In the previous article, The ABCs of ESOPs, we discussed the basics of Employee Stock Ownership Plans (ESOP). ESOPs are qualified retirement plans that must invest primarily in the stock of the owner’s company. They are creatures of federal law and thus are regulated by several federal agencies. Finally, ESOPs are the bailiwick of specialists. As Exit Planning Advisors, we are our owner-clients’ most impartial source of guidance in determining whether a sale to an ESOP meets their goals.
Today, we turn to the advantages and disadvantages of owners selling the stock of their companies to ESOPs.
Owners may attain financial security through a partial or complete sale of their ownership interest. Further, they can stay in effective control until they are paid in full. If they wish, owners can enjoy effective control even after they have been fully paid.
Whether it is important to a owner to exit quickly or slowly, a sale to an ESOP can be designed to accommodate an owner’s desired exit time frame. Owners can leave their businesses gradually. Normally, they can remain as president or CEO even after selling all ownership to the ESOP Trust.
If a company is an S corporation, future business income at the corporate level is not taxed if an ESOP owns the company.

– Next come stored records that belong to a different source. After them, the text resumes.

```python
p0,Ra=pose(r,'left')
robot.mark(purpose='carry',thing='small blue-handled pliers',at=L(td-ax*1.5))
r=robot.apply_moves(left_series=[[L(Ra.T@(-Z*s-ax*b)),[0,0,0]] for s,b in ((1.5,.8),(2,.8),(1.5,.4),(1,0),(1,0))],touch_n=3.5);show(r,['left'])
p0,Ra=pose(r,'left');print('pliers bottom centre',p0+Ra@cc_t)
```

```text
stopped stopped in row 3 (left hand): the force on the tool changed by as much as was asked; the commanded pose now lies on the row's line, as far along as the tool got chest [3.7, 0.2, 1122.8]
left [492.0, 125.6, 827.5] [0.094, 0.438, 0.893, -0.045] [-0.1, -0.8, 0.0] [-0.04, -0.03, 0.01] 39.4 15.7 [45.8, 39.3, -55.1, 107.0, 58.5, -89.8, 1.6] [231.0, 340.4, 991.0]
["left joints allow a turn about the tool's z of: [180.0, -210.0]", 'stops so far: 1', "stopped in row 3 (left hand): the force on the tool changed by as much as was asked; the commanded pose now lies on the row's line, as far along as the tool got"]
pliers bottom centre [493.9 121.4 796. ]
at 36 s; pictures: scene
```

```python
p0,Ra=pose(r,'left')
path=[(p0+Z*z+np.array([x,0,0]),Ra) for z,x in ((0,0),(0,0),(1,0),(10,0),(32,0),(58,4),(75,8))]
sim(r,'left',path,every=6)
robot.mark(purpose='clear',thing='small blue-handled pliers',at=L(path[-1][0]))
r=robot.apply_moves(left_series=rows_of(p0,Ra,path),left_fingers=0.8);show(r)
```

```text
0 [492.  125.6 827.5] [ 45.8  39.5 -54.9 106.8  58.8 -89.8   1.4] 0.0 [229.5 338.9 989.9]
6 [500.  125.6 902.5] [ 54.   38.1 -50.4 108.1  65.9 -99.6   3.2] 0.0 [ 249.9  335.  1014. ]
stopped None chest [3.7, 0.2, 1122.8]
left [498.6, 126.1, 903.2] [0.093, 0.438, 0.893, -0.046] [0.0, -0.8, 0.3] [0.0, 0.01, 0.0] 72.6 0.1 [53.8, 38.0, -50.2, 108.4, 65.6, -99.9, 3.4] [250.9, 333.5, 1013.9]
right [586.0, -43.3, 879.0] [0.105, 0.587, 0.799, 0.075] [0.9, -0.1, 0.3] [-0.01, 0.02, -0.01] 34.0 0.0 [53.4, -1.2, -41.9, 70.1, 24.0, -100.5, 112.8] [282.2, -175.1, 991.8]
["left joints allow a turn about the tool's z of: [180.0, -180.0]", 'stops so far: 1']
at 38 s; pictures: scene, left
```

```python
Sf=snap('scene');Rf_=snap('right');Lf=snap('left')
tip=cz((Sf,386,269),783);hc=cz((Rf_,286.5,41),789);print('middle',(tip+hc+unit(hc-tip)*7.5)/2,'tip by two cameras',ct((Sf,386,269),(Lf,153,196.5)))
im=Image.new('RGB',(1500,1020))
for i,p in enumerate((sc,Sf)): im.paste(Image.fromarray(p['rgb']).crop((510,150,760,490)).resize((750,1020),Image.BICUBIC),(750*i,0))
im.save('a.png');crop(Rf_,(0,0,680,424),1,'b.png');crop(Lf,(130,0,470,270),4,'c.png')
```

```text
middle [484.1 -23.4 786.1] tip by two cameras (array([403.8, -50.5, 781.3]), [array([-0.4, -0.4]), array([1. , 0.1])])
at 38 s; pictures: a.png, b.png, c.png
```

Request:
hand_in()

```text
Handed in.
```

This frees up the company’s available capital to invest, acquire other companies, and/or increase cash flow.
If a company is a C corporation, payments to the owner (from the ESOP) for the owner’s stock may be entirely tax-deferred.
Regardless of entity type, contributions from the company to the ESOP used to purchase the owner’s stock are tax-deductible.
If an owner’s desired successor is his or her employees and the owner wants the company to fund the employees’ purchase, there are significant tax advantages to using an ESOP rather than a management buyout.
A Business Owner’s Values-Based Goals
Benefit Employees. An ESOP provides all employees with a stake in the future growth of the business. They become the new owners of the company indirectly.
Benefit Key Employees. Included in nearly every ESOP design are incentive plans (usually stock appreciation right [SAR] plans) for key employees.
Culture and Legacy. Transferring a company to an ESOP that is then managed by its owner or long-tenured management team can ensure the continuation of the business’ culture and legacy.
Community. ESOP ownership ensures that the business remains in a community of the owner’s choosing.
The successor in business operations is a company’s existing management team. Owners know their capabilities well, and their successors in ownership are, indirectly at least, the very people who have helped the owner to build the company, its culture, and values.
Debt. It may be necessary for owners to accept a promissory note for part of the purchase price. Also, owners may be required to personally guarantee the bank financing that is used to acquire their stock. Further, once an owner exits, management may not prove capable of continuing to produce the necessary cash flow to pay off its debt to the owner.
Price. When compared to a sale to a third-party strategic buyer, owners who sell to an ESOP may leave money on the table.
Cost. The costs to establish and operate an ESOP can be significant.
Whether owners leave slowly (by selling gradually and remaining involved) or quickly (by cashing out and leaving), they can be exposed to risk, since the company’s future cash flow will be used to repay any bank loan to the ESOP. Thus, if owners (a) are no longer involved in the business or do not control the future of the company and (b) have pledged sale proceeds as security for the bank loan or have not received all of the purchase price at closing, they risk losing the unpaid portion of their sale proceeds.
There may be a long-term risk to the viability of the business, even after owners are paid off in full, under the following conditions:
- The stock sale was financed and there are loan repayments to make.
- ESOPs are obligated to purchase stock from the ESOP accounts of departing employees.
Finally, the level of due diligence in a sale to an ESOP is similar to that of a sale to a third party. If a company has undisclosed liabilities, environmental liabilities, or an over-concentration of too few customers, the buyer (whether third party or ESOP) will lower its purchase offer and demand warranties and representations (between trustee and seller) to mitigate its risk.
In return for favorable tax treatment, the IRS and Department of Labor subject ESOPs to a high level of scrutiny and regulation. That’s the price owners pay for the significant tax benefits the IRS provides to ESOPs.
A Business Owner’s Values-Based Goals
There are no disadvantages related to an owner’s values-based goals, assuming that management maintains the company’s culture, location, legacy, and so on.
A capable and motivated management team that remains with the company after ownership is transferred to an ESOP is critical. If your client’s management team will not operate well in an employee-ownership culture, an ESOP will likely not be a viable Exit Path.
Exit Planning: The Great Mitigator
One of the many advantages of Exit Planning well in advance of a business owner’s exit, regardless of Exit Path, is that many of the disadvantages of that Path can be mitigated or overcome. This is true with sales to ESOPs. To assess how the advantages and disadvantages listed here make an ESOP an Exit Path you might recommend, it may be helpful to compare these to the advantages and disadvantages of other Exit Paths.